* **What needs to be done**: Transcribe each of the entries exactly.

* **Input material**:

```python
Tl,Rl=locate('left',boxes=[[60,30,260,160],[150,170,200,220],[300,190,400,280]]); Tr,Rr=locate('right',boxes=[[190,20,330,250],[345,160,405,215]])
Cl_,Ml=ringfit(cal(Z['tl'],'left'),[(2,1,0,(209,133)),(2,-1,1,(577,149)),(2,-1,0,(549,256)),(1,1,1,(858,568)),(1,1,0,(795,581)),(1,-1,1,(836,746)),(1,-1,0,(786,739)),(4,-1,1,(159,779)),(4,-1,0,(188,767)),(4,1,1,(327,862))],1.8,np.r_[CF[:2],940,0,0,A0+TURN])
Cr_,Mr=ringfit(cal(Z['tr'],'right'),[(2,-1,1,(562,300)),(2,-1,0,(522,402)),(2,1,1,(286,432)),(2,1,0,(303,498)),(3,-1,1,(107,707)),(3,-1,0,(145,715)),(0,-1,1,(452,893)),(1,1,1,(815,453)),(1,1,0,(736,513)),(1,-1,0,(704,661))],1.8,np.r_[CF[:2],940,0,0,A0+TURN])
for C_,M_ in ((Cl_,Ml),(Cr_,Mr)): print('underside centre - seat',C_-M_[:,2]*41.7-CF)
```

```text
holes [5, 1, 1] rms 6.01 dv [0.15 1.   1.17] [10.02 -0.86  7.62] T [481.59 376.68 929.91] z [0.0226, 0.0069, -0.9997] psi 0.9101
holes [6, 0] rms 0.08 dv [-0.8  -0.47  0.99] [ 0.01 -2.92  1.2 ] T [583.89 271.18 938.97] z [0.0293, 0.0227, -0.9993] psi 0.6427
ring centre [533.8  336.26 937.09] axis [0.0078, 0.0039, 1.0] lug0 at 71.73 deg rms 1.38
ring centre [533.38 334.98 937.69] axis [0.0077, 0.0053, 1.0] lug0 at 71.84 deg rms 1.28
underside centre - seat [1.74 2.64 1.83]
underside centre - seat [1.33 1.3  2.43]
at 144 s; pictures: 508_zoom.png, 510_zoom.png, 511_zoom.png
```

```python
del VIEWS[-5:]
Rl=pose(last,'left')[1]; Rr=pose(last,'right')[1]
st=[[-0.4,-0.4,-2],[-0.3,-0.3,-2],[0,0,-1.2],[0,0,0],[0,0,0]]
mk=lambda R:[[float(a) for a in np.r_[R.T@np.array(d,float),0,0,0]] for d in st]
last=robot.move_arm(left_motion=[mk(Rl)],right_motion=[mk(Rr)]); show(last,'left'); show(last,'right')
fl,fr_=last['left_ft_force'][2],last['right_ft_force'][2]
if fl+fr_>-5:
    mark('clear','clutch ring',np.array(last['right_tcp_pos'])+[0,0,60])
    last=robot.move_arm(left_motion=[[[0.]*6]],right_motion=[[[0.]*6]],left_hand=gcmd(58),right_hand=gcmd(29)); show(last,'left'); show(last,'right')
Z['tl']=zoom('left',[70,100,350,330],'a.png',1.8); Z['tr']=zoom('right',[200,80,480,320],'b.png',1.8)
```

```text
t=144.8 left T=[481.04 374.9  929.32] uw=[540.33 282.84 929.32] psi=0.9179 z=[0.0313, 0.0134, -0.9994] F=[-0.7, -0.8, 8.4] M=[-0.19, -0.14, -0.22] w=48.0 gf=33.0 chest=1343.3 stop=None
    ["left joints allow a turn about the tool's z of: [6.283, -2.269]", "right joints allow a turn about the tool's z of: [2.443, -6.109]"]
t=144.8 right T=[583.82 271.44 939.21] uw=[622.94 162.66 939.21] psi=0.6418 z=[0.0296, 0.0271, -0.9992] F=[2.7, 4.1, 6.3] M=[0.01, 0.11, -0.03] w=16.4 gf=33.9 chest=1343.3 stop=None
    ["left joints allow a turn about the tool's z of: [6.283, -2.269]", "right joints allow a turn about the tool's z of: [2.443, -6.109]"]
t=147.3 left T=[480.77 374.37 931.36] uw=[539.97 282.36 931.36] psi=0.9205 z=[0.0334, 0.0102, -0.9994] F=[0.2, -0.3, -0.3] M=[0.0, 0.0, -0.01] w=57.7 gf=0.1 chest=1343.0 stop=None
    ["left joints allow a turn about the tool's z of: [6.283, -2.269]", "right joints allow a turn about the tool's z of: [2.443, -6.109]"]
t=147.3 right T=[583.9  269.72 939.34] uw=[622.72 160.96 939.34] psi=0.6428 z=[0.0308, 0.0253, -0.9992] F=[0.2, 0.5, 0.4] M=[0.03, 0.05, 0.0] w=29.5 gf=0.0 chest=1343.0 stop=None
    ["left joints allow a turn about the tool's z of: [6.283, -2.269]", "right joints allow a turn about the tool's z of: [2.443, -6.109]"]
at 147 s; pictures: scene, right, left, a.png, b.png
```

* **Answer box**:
```python
Tl,Rl=locate('left',boxes=[[60,30,260,160],[150,170,200,220],[300,190,400,280]]); Tr,Rr=locate('right',boxes=[[190,20,330,250],[345,160,405,215]])
Cl_,Ml=ringfit(cal(Z['tl'],'left'),[(2,1,0,(209,133)),(2,-1,1,(577,149)),(2,-1,0,(549,256)),(1,1,1,(858,568)),(1,1,0,(795,581)),(1,-1,1,(836,746)),(1,-1,0,(786,739)),(4,-1,1,(159,779)),(4,-1,0,(188,767)),(4,1,1,(327,862))],1.8,np.r_[CF[:2],940,0,0,A0+TURN])
Cr_,Mr=ringfit(cal(Z['tr'],'right'),[(2,-1,1,(562,300)),(2,-1,0,(522,402)),(2,1,1,(286,432)),(2,1,0,(303,498)),(3,-1,1,(107,707)),(3,-1,0,(145,715)),(0,-1,1,(452,893)),(1,1,1,(815,453)),(1,1,0,(736,513)),(1,-1,0,(704,661))],1.8,np.r_[CF[:2],940,0,0,A0+TURN])
for C_,M_ in ((Cl_,Ml),(Cr_,Mr)): print('underside centre - seat',C_-M_[:,2]*41.7-CF)
```

```text
holes [5, 1, 1] rms 6.01 dv [0.15 1.   1.17] [10.02 -0.86  7.62] T [481.59 376.68 929.91] z [0.0226, 0.0069, -0.9997] psi 0.9101
holes [6, 0] rms 0.08 dv [-0.8  -0.47  0.99] [ 0.01 -2.92  1.2 ] T [583.89 271.18 938.97] z [0.0293, 0.0227, -0.9993] psi 0.6427
ring centre [533.8  336.26 937.09] axis [0.0078, 0.0039, 1.0] lug0 at 71.73 deg rms 1.38
ring centre [533.38 334.98 937.69] axis [0.0077, 0.0053, 1.0] lug0 at 71.84 deg rms 1.28
underside centre - seat [1.74 2.64 1.83]
underside centre - seat [1.33 1.3  2.43]
at 144 s; pictures: 508_zoom.png, 510_zoom.png, 511_zoom.png
```

```python
del VIEWS[-5:]
Rl=pose(last,'left')[1]; Rr=pose(last,'right')[1]
st=[[-0.4,-0.4,-2],[-0.3,-0.3,-2],[0,0,-1.2],[0,0,0],[0,0,0]]
mk=lambda R:[[float(a) for a in np.r_[R.T@np.array(d,float),0,0,0]] for d in st]
last=robot.move_arm(left_motion=[mk(Rl)],right_motion=[mk(Rr)]); show(last,'left'); show(last,'right')
fl,fr_=last['left_ft_force'][2],last['right_ft_force'][2]
if fl+fr_>-5:
    mark('clear','clutch ring',np.array(last['right_tcp_pos'])+[0,0,60])
    last=robot.move_arm(left_motion=[[[0.]*6]],right_motion=[[[0.]*6]],left_hand=gcmd(58),right_hand=gcmd(29)); show(last,'left'); show(last,'right')
Z['tl']=zoom('left',[70,100,350,330],'a.png',1.8); Z['tr']=zoom('right',[200,80,480,320],'b.png',1.8)
```

```text
t=144.8 left T=[481.04 374.9  929.32] uw=[540.33 282.84 929.32] psi=0.9179 z=[0.0313, 0.0134, -0.9994] F=[-0.7, -0.8, 8.4] M=[-0.19, -0.14, -0.22] w=48.0 gf=33.0 chest=1343.3 stop=None
    ["left joints allow a turn about the tool's z of: [6.283, -2.269]", "right joints allow a turn about the tool's z of: [2.443, -6.109]"]
t=144.8 right T=[583.82 271.44 939.21] uw=[622.94 162.66 939.21] psi=0.6418 z=[0.0296, 0.0271, -0.9992] F=[2.7, 4.1, 6.3] M=[0.01, 0.11, -0.03] w=16.4 gf=33.9 chest=1343.3 stop=None
    ["left joints allow a turn about the tool's z of: [6.283, -2.269]", "right joints allow a turn about the tool's z of: [2.443, -6.109]"]
t=147.3 left T=[480.77 374.37 931.36] uw=[539.97 282.36 931.36] psi=0.9205 z=[0.0334, 0.0102, -0.9994] F=[0.2, -0.3, -0.3] M=[0.0, 0.0, -0.01] w=57.7 gf=0.1 chest=1343.0 stop=None
    ["left joints allow a turn about the tool's z of: [6.283, -2.269]", "right joints allow a turn about the tool's z of: [2.443, -6.109]"]
t=147.3 right T=[583.9  269.72 939.34] uw=[622.72 160.96 939.34] psi=0.6428 z=[0.0308, 0.0253, -0.9992] F=[0.2, 0.5, 0.4] M=[0.03, 0.05, 0.0] w=29.5 gf=0.0 chest=1343.0 stop=None
    ["left joints allow a turn about the tool's z of: [6.283, -2.269]", "right joints allow a turn about the tool's z of: [2.443, -6.109]"]
at 147 s; pictures: scene, right, left, a.png, b.png
```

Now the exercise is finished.